Several wireless propagation demonstrations in higher frequency bands have been reported, such as 11 Gbit/s on-off keying (OOK) data wireless transmission at 100 GHz carrier frequency [16], a 40 Gbit/s wireless link at 300 GHz based on OOK data modulation and direct detection [17], real-time 50 Gbit/s OOK 300 GHz wireless transmission at over 20 m distance [18], a wireless OOK link operating at a carrier frequency of 220 GHz with a data rate of 25 Gbit/s [19], 24 Gbit/s amplitude shift keying (ASK) data wireless transmission at 300 GHz using a uni-travelling carrier photodiode (UTC-PD) emitter and a Schottky barrier diode detector [20], 200 GHz multicarrier wireless transmission using a quadrature phase-shift keying (QPSK) baseband signal and a gain-switched laser comb source [21], 25 Gbit/s QPSK hybrid fiber-wireless transmission in the W-Band (75–110 GHz) with a remote antenna unit for in-building wireless networks [22], and 60 Gbit/s QPSK wireless transmission with real-time capable detection at 400 GHz carrier [23]. Furthermore, spectrally efficient quadrature amplitude modulation (QAM) signals have also been implemented, such as 100 Gbit/s and 40 Gbit/s 16-QAM signals in the 75-110 GHz band [24, 25] and single-input/single-output (SISO) QPSK, 8-QAM and 16-QAM signals at 237.5 GHz [26, 27]. Up to date, the fastest reported 16-QAM wireless system in the THz frequency range (>300 GHz) is operating at 340 GHz with a data rate of only 3 Gbit/s [28], meaning less than 1 GHz exploited bandwidth. Therefore, combining the employment of spectrally efficient modulation format 16-QAM and the exploration of more THz bandwidth is expected to significantly improve the THz wireless capacity.

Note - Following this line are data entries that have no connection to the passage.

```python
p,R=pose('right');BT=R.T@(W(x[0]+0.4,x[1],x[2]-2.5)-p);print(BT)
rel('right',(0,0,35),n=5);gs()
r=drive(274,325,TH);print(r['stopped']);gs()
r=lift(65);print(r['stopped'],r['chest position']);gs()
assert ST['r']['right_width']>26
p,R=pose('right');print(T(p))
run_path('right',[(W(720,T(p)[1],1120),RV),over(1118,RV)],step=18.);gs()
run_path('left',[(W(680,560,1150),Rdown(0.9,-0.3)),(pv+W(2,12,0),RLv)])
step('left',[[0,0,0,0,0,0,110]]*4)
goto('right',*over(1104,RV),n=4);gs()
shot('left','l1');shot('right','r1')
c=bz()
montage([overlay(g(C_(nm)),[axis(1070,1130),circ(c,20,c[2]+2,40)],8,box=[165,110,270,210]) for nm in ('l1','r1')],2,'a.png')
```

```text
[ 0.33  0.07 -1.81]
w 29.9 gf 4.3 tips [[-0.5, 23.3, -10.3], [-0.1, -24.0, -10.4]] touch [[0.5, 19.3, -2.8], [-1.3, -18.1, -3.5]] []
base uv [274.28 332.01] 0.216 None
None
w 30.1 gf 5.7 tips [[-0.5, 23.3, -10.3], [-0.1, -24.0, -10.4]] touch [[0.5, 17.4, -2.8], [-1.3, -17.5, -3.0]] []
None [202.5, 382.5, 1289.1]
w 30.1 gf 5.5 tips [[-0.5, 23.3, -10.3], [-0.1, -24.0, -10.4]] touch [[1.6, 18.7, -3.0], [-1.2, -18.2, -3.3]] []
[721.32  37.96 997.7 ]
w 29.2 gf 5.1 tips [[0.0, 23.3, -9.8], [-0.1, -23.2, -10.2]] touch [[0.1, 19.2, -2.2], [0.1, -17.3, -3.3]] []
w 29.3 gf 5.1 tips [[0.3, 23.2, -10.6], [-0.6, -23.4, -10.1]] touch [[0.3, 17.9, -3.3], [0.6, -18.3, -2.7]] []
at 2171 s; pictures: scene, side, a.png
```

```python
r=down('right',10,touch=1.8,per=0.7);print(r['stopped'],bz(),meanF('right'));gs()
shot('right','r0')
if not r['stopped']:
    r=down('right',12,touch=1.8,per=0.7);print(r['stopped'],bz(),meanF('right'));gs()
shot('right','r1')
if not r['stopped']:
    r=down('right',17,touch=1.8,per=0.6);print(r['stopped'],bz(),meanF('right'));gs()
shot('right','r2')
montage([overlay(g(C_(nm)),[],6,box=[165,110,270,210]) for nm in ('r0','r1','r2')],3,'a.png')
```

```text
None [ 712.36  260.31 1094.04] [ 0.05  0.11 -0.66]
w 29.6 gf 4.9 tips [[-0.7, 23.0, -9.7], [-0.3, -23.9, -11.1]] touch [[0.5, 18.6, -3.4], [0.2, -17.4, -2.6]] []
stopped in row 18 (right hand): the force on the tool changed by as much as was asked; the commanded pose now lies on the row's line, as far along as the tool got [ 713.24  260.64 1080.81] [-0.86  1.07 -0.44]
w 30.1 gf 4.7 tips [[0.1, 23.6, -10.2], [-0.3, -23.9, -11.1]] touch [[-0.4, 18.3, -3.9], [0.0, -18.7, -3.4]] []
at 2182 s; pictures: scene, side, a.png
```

In this context, we propose and experimentally demonstrate a four-channel THz photonics communication system in the 375-450 GHz band with 5 Gbaud 16- QAM baseband data modulation per channel, reaching an overall throughput as high as 80 Gbit/s. The transmitter consists of a coherent optical frequency comb (OFC) for photonic heterodyne mixing in a UTC-PD integrated with an ultra-wideband bow-tie antenna for generating multiple THz carriers with low phase noise and high stability. The phase-correlated OFC is created by employing a continuous wave (CW) light modulated by two cascaded phase modulators (PMs), both of which are driven by an amplified 25 GHz sinusoidal radio frequency (RF) signal. The multi-channel THz signals are generated by photo-mixing the modulated 16-QAM optical wavelengths with one un-modulated optical tone spaced by 375-450 GHz (the desired THz signal frequencies). In this work, we demonstrate wireless transmission of two channels with 5 Gbaud 16-QAM modulation, reaching an overall throughput of 40 Gbit/s, and four channels with 5 Gbaud 16-QAM modulation resulting in an 80 Gbit/s capacity. In case of the 40 Gbit/s, both back to back (BTB) and 30 km of standard single mode fiber (SSMF) transmission between the optical baseband signal transmitter and the THz wireless transmitter are experimentally demonstrated. The 40/80 Gbit/s wirelessly transmitted 400 GHz band signals are received by an electrical receiver based on a Schottky mixer. Such high capacities in the THz link are enabled by the ultra-wideband behavior of the involved THz transceiver. In both 40- and 80 Gbit/s demonstrations, the bit error rate (BER) for the 16-QAM signal in each channel after 0.5 m free-space transmission is achieved below the hard decision forward error correction (HD-FEC) threshold of 3.8 × 10−3 with 7% overhead. In addition, the employment of the OFC offers advantages such as reconfigurable frequency selection and long-term stability of frequency spacing, for the desired phase-correlated optical local oscillator (LO) and carrier tones selection. Then since the path difference between the optical LO and the carriers with modulation can result in phase decorrelation between them, we compensate the optical LO path by using a matched piece of fiber to reduce the complexity and processing time of digital signal processing (DSP) at reception.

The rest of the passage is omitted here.